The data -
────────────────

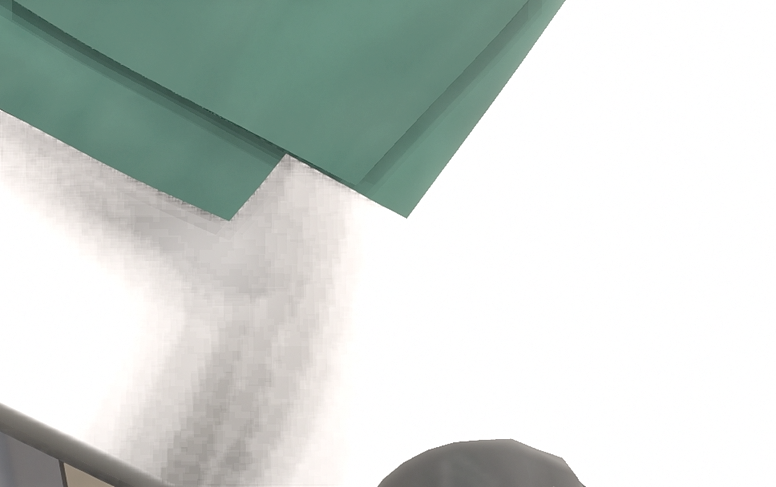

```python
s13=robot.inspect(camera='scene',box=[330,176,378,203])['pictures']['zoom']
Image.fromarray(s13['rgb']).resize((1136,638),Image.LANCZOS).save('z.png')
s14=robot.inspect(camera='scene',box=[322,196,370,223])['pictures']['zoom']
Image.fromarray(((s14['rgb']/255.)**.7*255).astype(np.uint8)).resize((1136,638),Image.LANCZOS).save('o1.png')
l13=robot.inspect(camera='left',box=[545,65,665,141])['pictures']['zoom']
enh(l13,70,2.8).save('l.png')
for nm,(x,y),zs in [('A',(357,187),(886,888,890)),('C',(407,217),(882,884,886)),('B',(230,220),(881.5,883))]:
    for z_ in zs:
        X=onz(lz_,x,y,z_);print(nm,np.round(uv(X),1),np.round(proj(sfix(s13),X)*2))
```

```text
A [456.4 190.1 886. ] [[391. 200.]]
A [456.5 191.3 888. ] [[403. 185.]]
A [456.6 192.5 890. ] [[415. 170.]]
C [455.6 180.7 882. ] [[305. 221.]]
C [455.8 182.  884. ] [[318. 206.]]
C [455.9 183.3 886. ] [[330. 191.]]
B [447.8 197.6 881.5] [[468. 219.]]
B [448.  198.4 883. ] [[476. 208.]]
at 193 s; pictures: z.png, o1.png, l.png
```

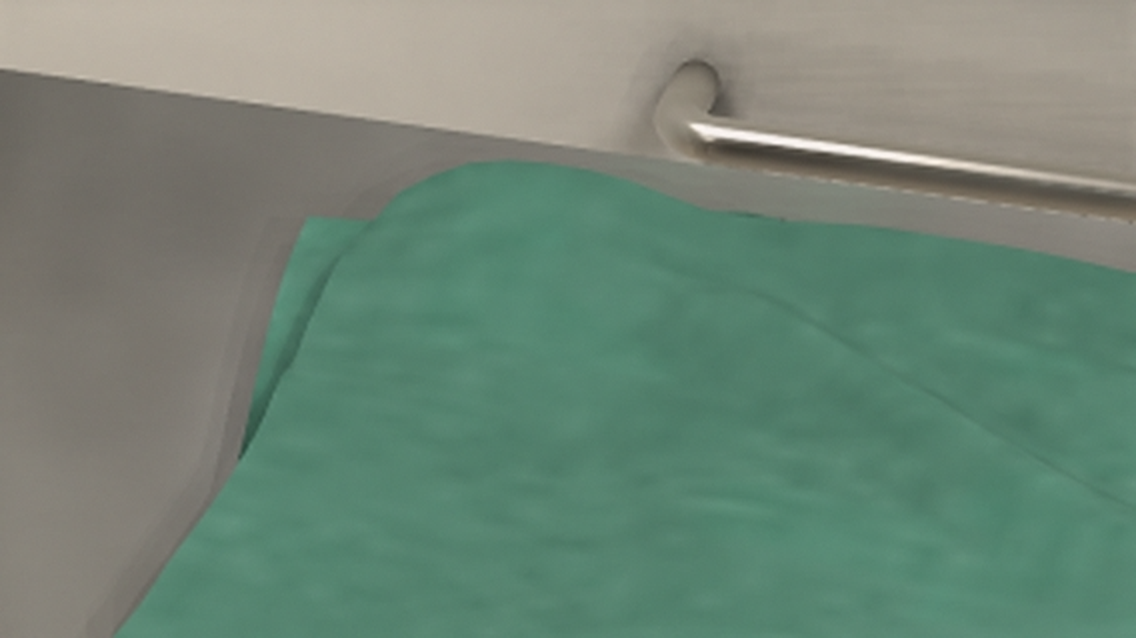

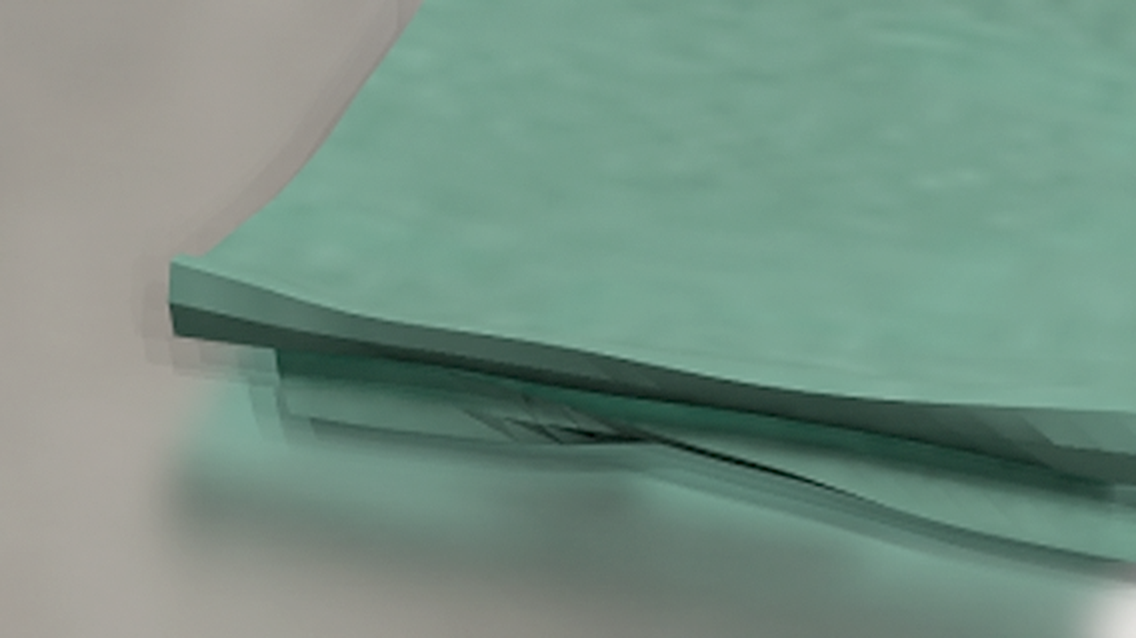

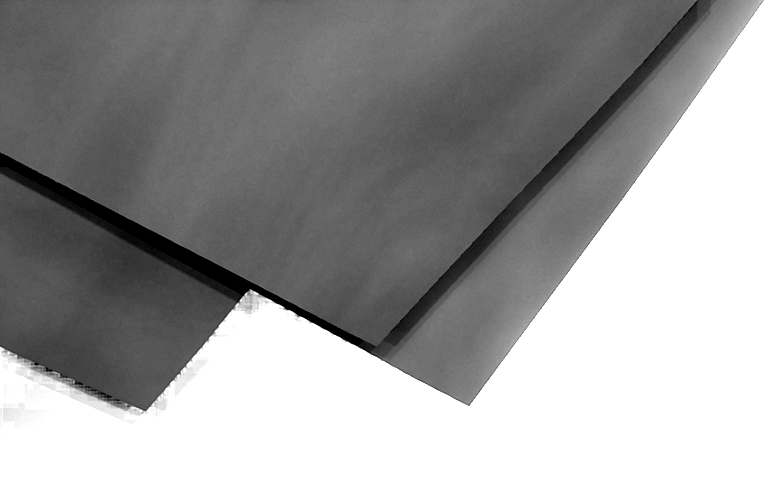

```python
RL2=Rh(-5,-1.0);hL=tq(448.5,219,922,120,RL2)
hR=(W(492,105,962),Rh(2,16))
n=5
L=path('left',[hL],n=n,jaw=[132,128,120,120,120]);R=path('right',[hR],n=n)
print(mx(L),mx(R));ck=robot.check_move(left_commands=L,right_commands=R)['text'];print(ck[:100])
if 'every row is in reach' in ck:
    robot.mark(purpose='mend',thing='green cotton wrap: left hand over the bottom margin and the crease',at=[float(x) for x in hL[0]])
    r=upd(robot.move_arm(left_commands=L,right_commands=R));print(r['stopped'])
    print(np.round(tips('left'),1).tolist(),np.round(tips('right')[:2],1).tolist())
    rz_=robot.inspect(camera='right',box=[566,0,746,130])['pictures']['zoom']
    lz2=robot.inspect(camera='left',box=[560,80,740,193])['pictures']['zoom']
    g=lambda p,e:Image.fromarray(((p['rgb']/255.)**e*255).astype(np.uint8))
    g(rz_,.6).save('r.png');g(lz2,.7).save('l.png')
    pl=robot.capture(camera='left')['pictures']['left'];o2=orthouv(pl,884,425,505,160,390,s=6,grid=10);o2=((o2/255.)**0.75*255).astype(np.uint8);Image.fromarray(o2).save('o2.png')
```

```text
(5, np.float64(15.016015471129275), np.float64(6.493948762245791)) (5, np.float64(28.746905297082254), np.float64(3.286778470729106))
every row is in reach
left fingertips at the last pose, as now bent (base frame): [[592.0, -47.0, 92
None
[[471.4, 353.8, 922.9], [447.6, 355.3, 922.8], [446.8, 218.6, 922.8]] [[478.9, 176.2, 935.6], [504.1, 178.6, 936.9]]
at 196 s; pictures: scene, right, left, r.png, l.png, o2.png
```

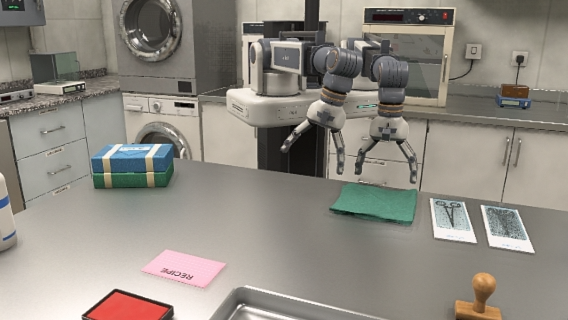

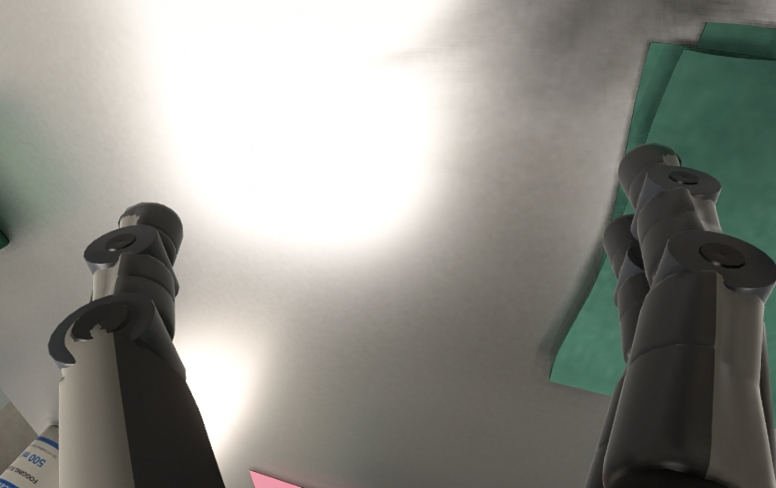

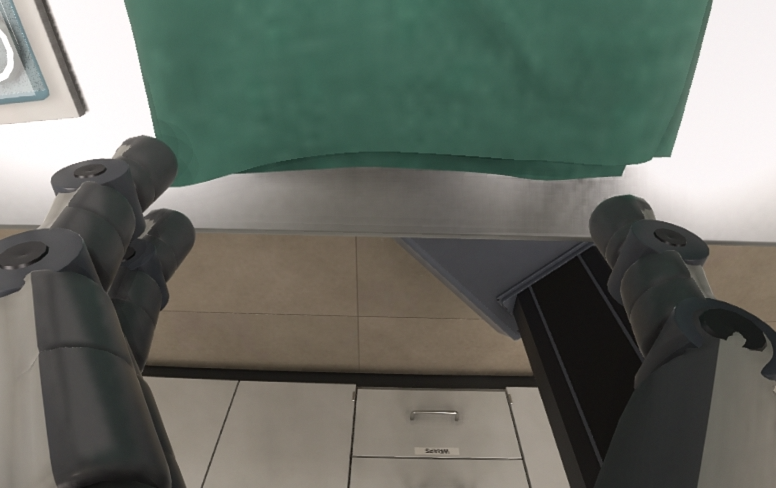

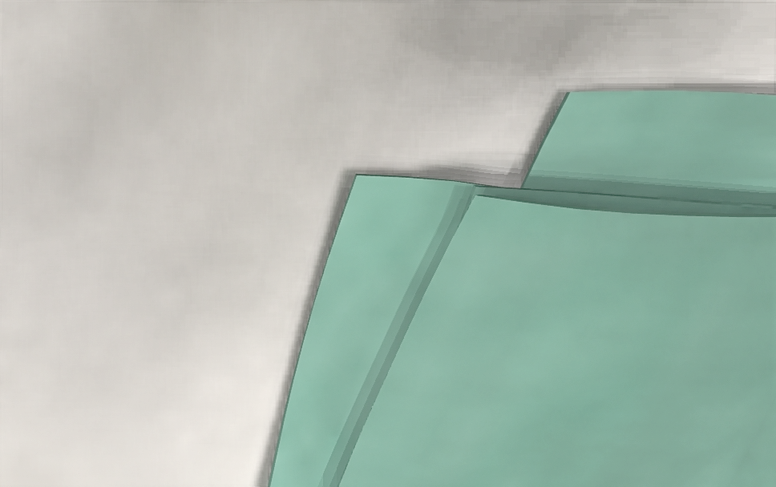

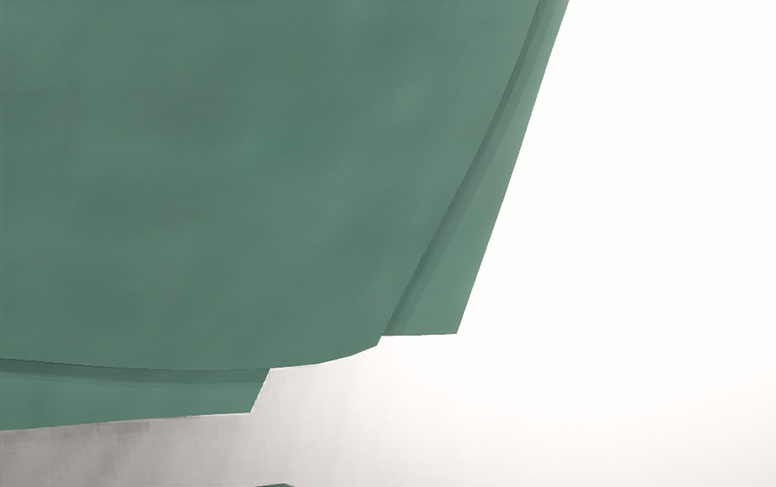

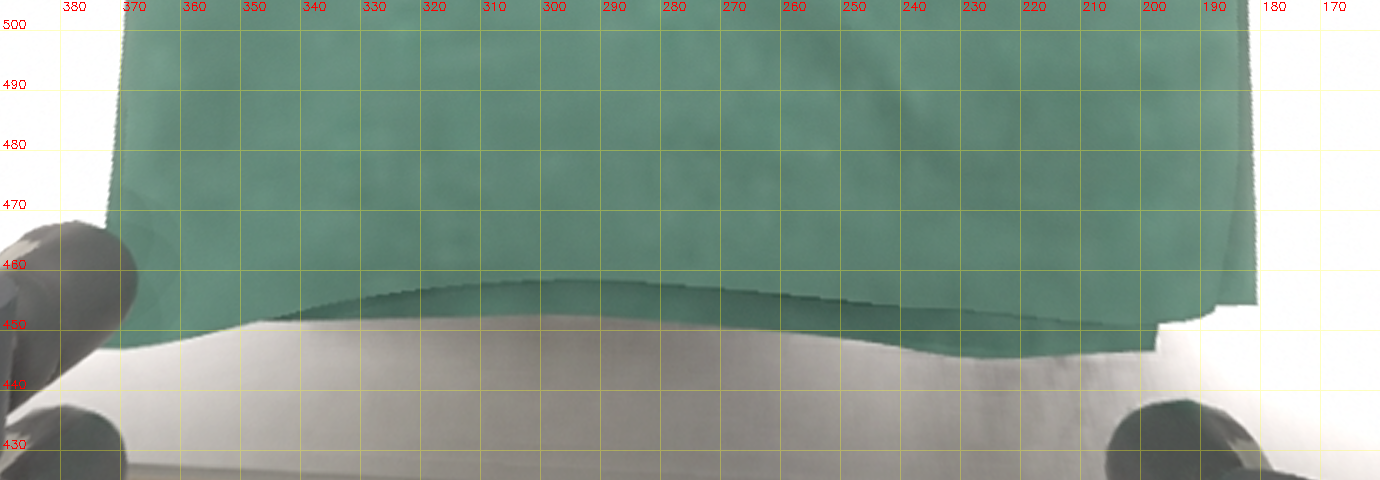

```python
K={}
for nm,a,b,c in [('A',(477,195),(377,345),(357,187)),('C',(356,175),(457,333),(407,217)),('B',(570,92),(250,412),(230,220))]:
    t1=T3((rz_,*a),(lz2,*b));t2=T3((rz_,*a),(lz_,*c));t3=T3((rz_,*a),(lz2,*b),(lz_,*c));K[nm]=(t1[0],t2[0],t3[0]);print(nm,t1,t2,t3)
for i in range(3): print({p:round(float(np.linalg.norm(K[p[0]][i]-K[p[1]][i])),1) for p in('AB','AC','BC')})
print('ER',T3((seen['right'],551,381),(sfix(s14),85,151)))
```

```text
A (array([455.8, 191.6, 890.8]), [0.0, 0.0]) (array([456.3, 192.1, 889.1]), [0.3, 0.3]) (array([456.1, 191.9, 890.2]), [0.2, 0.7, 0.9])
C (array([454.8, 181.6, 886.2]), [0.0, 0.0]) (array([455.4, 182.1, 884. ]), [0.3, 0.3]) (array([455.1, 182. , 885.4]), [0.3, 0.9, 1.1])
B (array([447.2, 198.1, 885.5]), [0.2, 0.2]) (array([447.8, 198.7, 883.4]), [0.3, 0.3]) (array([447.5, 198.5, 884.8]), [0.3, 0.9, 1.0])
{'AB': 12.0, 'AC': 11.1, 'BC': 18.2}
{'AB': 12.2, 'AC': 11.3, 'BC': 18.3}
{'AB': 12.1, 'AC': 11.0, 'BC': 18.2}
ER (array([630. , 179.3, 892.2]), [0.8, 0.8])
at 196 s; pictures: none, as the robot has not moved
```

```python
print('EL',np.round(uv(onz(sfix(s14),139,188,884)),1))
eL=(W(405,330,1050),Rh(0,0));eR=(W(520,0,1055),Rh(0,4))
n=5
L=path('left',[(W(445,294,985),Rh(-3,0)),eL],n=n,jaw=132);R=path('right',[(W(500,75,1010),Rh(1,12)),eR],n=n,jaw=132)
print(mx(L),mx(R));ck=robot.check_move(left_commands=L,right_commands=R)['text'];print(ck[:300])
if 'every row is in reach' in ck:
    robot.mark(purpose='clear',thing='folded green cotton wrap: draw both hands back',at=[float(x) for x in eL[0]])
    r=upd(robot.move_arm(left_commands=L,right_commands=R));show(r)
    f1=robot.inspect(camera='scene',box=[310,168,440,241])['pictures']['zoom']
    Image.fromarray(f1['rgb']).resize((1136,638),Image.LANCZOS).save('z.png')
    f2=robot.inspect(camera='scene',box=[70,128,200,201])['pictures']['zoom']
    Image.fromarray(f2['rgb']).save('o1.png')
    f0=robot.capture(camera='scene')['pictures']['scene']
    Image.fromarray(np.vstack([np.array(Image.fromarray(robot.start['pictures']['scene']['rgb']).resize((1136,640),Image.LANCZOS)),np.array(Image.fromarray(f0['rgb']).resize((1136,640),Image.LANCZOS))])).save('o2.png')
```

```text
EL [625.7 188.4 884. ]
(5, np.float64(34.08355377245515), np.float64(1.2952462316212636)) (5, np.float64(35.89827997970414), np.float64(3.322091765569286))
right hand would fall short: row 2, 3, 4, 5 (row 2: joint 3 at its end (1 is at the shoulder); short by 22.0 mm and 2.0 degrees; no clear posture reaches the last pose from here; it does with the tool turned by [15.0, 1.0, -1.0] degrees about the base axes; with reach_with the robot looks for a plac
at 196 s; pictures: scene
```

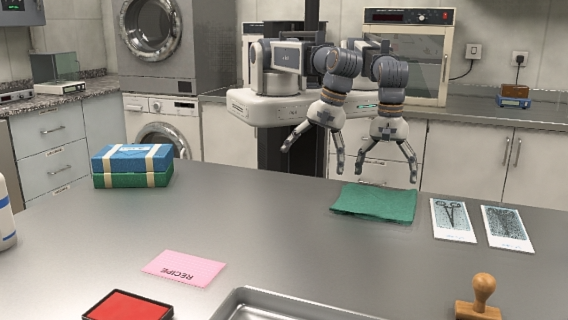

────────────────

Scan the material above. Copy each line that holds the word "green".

    robot.mark(purpose='mend',thing='green cotton wrap: left hand over the bottom margin and the crease',at=[float(x) for x in hL[0]])
    robot.mark(purpose='clear',thing='folded green cotton wrap: draw both hands back',at=[float(x) for x in eL[0]])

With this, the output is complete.